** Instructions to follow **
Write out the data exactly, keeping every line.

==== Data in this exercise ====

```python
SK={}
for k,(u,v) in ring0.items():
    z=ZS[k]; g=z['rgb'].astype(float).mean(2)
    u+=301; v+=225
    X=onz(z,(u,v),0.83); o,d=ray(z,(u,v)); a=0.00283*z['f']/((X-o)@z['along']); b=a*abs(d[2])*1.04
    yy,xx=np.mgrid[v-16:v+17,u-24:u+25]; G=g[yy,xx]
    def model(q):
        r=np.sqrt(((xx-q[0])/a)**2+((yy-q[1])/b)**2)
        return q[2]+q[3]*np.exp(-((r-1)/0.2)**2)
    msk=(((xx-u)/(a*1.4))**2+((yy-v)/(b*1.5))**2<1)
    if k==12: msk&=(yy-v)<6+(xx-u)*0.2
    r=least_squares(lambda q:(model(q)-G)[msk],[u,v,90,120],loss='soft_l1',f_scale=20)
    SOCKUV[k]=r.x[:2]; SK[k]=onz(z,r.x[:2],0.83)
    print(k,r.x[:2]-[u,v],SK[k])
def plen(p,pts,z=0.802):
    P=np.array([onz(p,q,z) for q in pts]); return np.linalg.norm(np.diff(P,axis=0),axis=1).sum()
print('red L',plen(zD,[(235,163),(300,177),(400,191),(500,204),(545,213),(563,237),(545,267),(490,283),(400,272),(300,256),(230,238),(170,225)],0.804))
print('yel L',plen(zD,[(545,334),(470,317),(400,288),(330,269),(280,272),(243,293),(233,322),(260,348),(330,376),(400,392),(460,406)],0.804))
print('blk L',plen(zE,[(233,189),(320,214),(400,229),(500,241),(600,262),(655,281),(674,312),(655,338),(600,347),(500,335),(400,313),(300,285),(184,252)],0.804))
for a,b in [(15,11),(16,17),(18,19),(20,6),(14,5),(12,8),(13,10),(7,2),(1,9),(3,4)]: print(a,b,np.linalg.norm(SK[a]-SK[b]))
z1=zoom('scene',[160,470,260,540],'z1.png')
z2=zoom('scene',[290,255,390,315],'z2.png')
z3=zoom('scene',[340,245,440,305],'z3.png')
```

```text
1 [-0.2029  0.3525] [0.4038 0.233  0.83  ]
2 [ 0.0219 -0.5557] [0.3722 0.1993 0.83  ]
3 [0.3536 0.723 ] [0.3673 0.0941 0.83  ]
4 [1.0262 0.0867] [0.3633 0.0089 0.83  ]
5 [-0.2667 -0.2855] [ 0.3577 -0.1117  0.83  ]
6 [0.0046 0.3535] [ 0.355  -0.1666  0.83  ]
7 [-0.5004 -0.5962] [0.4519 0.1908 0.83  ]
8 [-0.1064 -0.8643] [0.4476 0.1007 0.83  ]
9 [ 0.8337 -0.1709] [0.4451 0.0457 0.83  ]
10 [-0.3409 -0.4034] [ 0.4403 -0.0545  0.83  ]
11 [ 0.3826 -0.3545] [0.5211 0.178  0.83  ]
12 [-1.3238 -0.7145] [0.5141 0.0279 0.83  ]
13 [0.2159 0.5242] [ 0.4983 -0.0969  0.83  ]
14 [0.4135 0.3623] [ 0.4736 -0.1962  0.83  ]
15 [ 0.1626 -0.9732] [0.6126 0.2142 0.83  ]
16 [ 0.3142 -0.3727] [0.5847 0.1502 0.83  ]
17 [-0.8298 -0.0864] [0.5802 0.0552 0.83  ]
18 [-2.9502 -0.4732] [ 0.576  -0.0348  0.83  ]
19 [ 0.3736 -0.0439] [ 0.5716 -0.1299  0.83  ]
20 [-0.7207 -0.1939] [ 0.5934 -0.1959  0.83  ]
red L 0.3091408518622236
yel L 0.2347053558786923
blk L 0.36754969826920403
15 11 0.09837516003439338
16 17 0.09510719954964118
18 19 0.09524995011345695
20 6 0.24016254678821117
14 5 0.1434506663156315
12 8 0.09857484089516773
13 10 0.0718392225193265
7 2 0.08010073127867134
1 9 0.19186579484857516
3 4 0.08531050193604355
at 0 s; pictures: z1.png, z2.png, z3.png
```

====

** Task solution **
```python
SK={}
for k,(u,v) in ring0.items():
    z=ZS[k]; g=z['rgb'].astype(float).mean(2)
    u+=301; v+=225
    X=onz(z,(u,v),0.83); o,d=ray(z,(u,v)); a=0.00283*z['f']/((X-o)@z['along']); b=a*abs(d[2])*1.04
    yy,xx=np.mgrid[v-16:v+17,u-24:u+25]; G=g[yy,xx]
    def model(q):
        r=np.sqrt(((xx-q[0])/a)**2+((yy-q[1])/b)**2)
        return q[2]+q[3]*np.exp(-((r-1)/0.2)**2)
    msk=(((xx-u)/(a*1.4))**2+((yy-v)/(b*1.5))**2<1)
    if k==12: msk&=(yy-v)<6+(xx-u)*0.2
    r=least_squares(lambda q:(model(q)-G)[msk],[u,v,90,120],loss='soft_l1',f_scale=20)
    SOCKUV[k]=r.x[:2]; SK[k]=onz(z,r.x[:2],0.83)
    print(k,r.x[:2]-[u,v],SK[k])
def plen(p,pts,z=0.802):
    P=np.array([onz(p,q,z) for q in pts]); return np.linalg.norm(np.diff(P,axis=0),axis=1).sum()
print('red L',plen(zD,[(235,163),(300,177),(400,191),(500,204),(545,213),(563,237),(545,267),(490,283),(400,272),(300,256),(230,238),(170,225)],0.804))
print('yel L',plen(zD,[(545,334),(470,317),(400,288),(330,269),(280,272),(243,293),(233,322),(260,348),(330,376),(400,392),(460,406)],0.804))
print('blk L',plen(zE,[(233,189),(320,214),(400,229),(500,241),(600,262),(655,281),(674,312),(655,338),(600,347),(500,335),(400,313),(300,285),(184,252)],0.804))
for a,b in [(15,11),(16,17),(18,19),(20,6),(14,5),(12,8),(13,10),(7,2),(1,9),(3,4)]: print(a,b,np.linalg.norm(SK[a]-SK[b]))
z1=zoom('scene',[160,470,260,540],'z1.png')
z2=zoom('scene',[290,255,390,315],'z2.png')
z3=zoom('scene',[340,245,440,305],'z3.png')
```

```text
1 [-0.2029  0.3525] [0.4038 0.233  0.83  ]
2 [ 0.0219 -0.5557] [0.3722 0.1993 0.83  ]
3 [0.3536 0.723 ] [0.3673 0.0941 0.83  ]
4 [1.0262 0.0867] [0.3633 0.0089 0.83  ]
5 [-0.2667 -0.2855] [ 0.3577 -0.1117  0.83  ]
6 [0.0046 0.3535] [ 0.355  -0.1666  0.83  ]
7 [-0.5004 -0.5962] [0.4519 0.1908 0.83  ]
8 [-0.1064 -0.8643] [0.4476 0.1007 0.83  ]
9 [ 0.8337 -0.1709] [0.4451 0.0457 0.83  ]
10 [-0.3409 -0.4034] [ 0.4403 -0.0545  0.83  ]
11 [ 0.3826 -0.3545] [0.5211 0.178  0.83  ]
12 [-1.3238 -0.7145] [0.5141 0.0279 0.83  ]
13 [0.2159 0.5242] [ 0.4983 -0.0969  0.83  ]
14 [0.4135 0.3623] [ 0.4736 -0.1962  0.83  ]
15 [ 0.1626 -0.9732] [0.6126 0.2142 0.83  ]
16 [ 0.3142 -0.3727] [0.5847 0.1502 0.83  ]
17 [-0.8298 -0.0864] [0.5802 0.0552 0.83  ]
18 [-2.9502 -0.4732] [ 0.576  -0.0348  0.83  ]
19 [ 0.3736 -0.0439] [ 0.5716 -0.1299  0.83  ]
20 [-0.7207 -0.1939] [ 0.5934 -0.1959  0.83  ]
red L 0.3091408518622236
yel L 0.2347053558786923
blk L 0.36754969826920403
15 11 0.09837516003439338
16 17 0.09510719954964118
18 19 0.09524995011345695
20 6 0.24016254678821117
14 5 0.1434506663156315
12 8 0.09857484089516773
13 10 0.0718392225193265
7 2 0.08010073127867134
1 9 0.19186579484857516
3 4 0.08531050193604355
at 0 s; pictures: z1.png, z2.png, z3.png
```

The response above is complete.